Przypominasz sobie takie momenty, kiedy „czułaś” że nie powinnaś TEGO robić, nie powinnaś spotykać się z TYM facetem, nie powinnaś podejmować TEJ decyzji, tej osoby unikaj?
Przypominasz sobie takie momenty, kiedy „coś” podpowiadało Ci: Teraz! Zrób to! To będzie świetny wybór! To TEN facet.
A teraz przypomnij sobie te momenty, w których postąpiłaś dokładnie tak, jak nagle poczułaś, że powinnaś. Mogę się założyć, że zawsze była to trafna decyzja…
Wszelkie decyzje życiowe podejmujemy z poziomu serca lub rozumu. W moim odczuciu i z mojego doświadczenia wynika, że te podjęte z poziomu serca , są najbardziej trafne. To są te decyzję, których nie żałuję ani sekundy i które mnie uszczęśliwiają. Tak było w przypadku wyboru męża, ścieżki zawodowej, doboru przyjaciół, osób z którymi współpracuję, czy wejściu do właściwego pociągu. Nie mówię tu oczywiście o wyborze nowej pary butów, bo tu włączają się zupełnie inne mechanizmy 😉 Serce czy intuicja działa w poważniejszych, życiowych wyborach.

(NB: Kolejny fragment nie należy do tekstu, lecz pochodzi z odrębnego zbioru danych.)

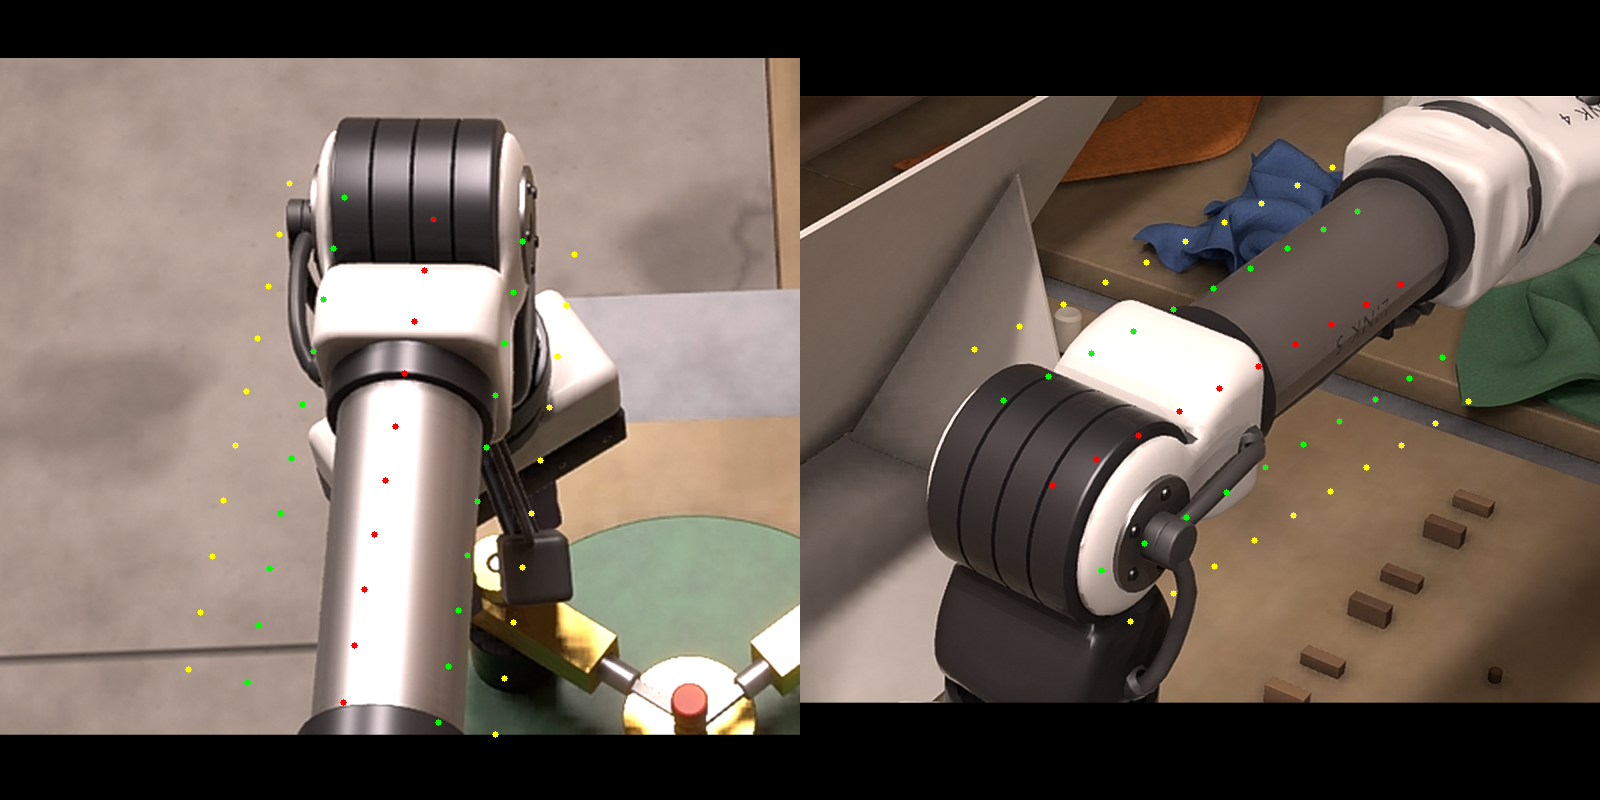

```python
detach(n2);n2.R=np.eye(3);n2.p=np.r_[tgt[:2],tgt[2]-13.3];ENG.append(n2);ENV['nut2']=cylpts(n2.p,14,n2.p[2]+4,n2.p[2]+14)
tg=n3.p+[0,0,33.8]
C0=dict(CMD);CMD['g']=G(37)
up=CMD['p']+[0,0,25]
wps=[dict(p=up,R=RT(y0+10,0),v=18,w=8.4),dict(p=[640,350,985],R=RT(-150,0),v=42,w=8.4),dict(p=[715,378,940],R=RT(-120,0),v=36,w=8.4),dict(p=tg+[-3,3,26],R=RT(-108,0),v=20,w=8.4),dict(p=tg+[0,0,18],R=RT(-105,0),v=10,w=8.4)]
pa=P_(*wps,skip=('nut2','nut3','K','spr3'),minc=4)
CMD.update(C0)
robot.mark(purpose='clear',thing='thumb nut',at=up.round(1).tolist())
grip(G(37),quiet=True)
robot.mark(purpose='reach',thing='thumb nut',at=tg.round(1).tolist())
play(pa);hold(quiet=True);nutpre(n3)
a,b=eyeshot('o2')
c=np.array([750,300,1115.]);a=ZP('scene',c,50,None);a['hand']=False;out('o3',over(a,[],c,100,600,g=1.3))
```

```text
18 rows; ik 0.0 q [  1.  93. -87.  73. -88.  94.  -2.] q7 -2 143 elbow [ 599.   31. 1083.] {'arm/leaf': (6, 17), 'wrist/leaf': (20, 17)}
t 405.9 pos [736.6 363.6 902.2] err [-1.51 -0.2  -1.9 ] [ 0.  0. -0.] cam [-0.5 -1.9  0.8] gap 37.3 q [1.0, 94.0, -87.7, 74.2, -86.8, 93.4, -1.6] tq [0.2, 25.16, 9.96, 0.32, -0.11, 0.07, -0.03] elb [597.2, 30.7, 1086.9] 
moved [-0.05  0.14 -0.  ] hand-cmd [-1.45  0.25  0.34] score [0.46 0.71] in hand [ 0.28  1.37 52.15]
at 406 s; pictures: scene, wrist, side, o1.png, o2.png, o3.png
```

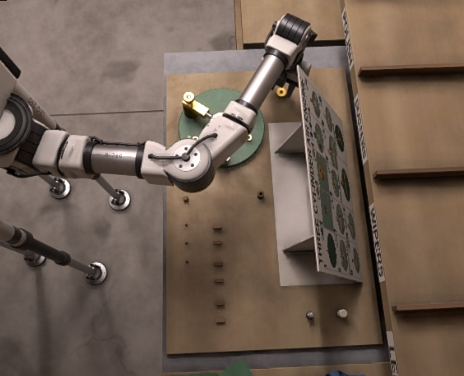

Podpowiedzi z serca lub inaczej te intuicyjne pochodzą z głębi naszej podświadomości. To taki spontaniczny podszept, przebłysk, który jest zupełnie poza logiką. To COŚ czego nie potrafimy nazwać, wyjaśnić i chyba do końca zrozumieć, ale czujemy całkowitą pewność, że postępujemy dobrze. Czujemy taką wewnętrzną MOC.
W swoim życiu, zapewne podobnie jak ja, wokół siebie masz wielu doradców. Ilu doradców, tyle opinii. Często bardzo skrajnych, często zupełnie nieodpowiednich dla Ciebie. Bo ludzie doradzają przez swój pryzmat. Z poziomu swoich schematów, nawyków myślowych i subiektywnej percepcji świata. Ich rada najczęściej będzie niewłaściwa. Właściwa tylko dla nich, gdyby znaleźli się na Twoim miejscu.
Dlaczego więc pytamy innych o ich opinię, zdanie?
Powodem ku temu jest lęk, strach. Przed podjęciem własnej decyzji i przed jej konsekwencjami. Boimy się odpowiedzialności. Boimy się, że wybierzemy źle. Boimy się ponieść porażkę.
A prawda jest taka, że w Twoim sercu leżą wszystkie odpowiedzi. Wystarczy abyś zaczęła się w nie mocno wsłuchiwać. Brzmi głupio? Możliwe! Ale serce głupie nie jest. To w nim ukryte są nasze najgłębsze potrzeby, pragnienia i wszelkie odpowiedzi. Ono wie co jest dla nas najlepsze. Wystarczy dać mu szansę i dopuścić je do głosu.
Rozwijaj intuicję
Spróbuj wyłączyć rozum. Choć przez chwilę wyłącz logiczne myślenie. Przestań analizować i rozkładać wszystko na czynniki pierwsze. Przestań zastanawiać się co przyniesie lepsze korzyści.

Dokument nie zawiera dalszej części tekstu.